Langer, however, feels the resiliency of luxury against economic ups-and-down will see Louis Vuitton and its peers through. “The decision of Louis Vuitton to close one store is in my opinion not a signal of brands abandoning Hong Kong,” he shares.

“The brand was trying to renegotiate an exorbitant rent and decided – after failed negotiations – to leave that space. This is not unusual and happens all the time all over the world. I am sure the brand, being the leading luxury brand in the world, will emerge strong once HK is back to growth,” he continues.

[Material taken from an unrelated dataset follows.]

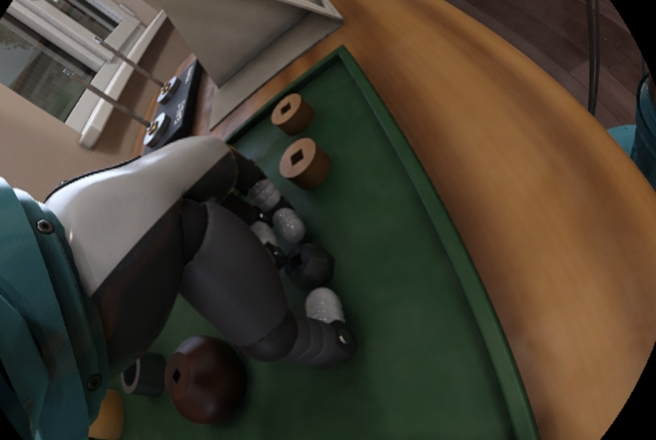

However, others are not so confident. “For many luxury brands, Hong Kong [historically] has represented over 5% of their global sales, which is a significant portion, [and even more for watches and jewellery], so it made sense to have such a large retail footprint in the city,” Mario Ortelli, managing partner of the luxury advisory firm Ortelli&Co. told the South China Morning Post.

“But if tourist arrivals drop and the Chinese stop coming, that kind of retail footprint becomes excessive and three to four stores for a luxury brand would be enough,” he continued.

I believe the dominoes have only started to fall. Now that the luxury industry’s leader has taken a stand, it is likely that other luxury brands on the front lines of the increasingly volatile Hong Kong market will follow its lead, not abandoning the market altogether but seriously contracting their exposure there.

An unnamed top executive at LVMH hinted as much at the recent Paris Fashion Week, when quoted by South China Morning Post saying that if the situation doesn’t improve, Hong Kong risks becoming “just like any other second- or third-tier city in China,” rather than the first-tier city it long has been.